Over the past week, more than 170 wildfires have kindled across the country. At least eight people have died, hundreds more have been hospitalized, and thousands have evacuated, fleeing ahead of blazes that are finding plenty of fuel after days of searing heat and months of drought. Countless herds of livestock have also been lost to the fires.
Also breaking out: political skirmishes, conducted largely on social media, between opponents of the Erdogan government and its staunch defenders. Critics are raising accusations of corruption and incompetence in the wildfire response, while Erdogan’s supporters say the accusers are simply using the catastrophe to undermine the state.

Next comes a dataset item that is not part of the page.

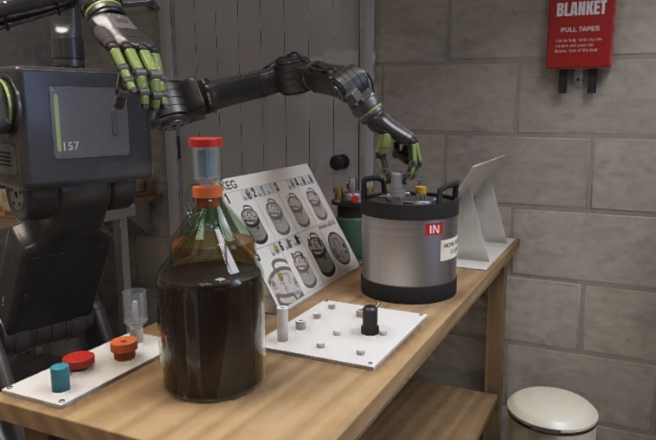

As it happens, the fires have been worst along Turkey’s south coast, an opposition stronghold, and local mayors along with officials of the opposing Republican People’s Party (CHP) have “complained in interviews and video appeals that they were not receiving the help needed from the central government—planes and helicopters to douse the blazes,” the Times says.
“Among the criticisms of Mr. Erdogan’s government have been its mothballing of planes to combat forest fires and its decision to contract for only three Russian planes in their place.”
Fanning the flames of political discord is the social media campaign #HelpTurkey. The movement, which presented itself as a legitimate effort to secure international assistance to fight the fires, seems likely to have been launched as a “sock puppet” effort to manipulate social media traffic and embarrass the national government. In response, government supporters have answered with their own hashtags asserting #StrongTurkey and #WeDon’tNeedHelp, while some government officials have lobbed likely baseless accusations that the fires were started intentionally by opposition supporters to “deflect blame for the disaster back onto their opponents.”
CHP leader Kemal Kilicdaroglu condemned those comments. “When people whose souls are so hurt call for help, instead of understanding them, labelling the people as terrorists and collaborators is a tactic that only incompetent governments will resort to,” he said.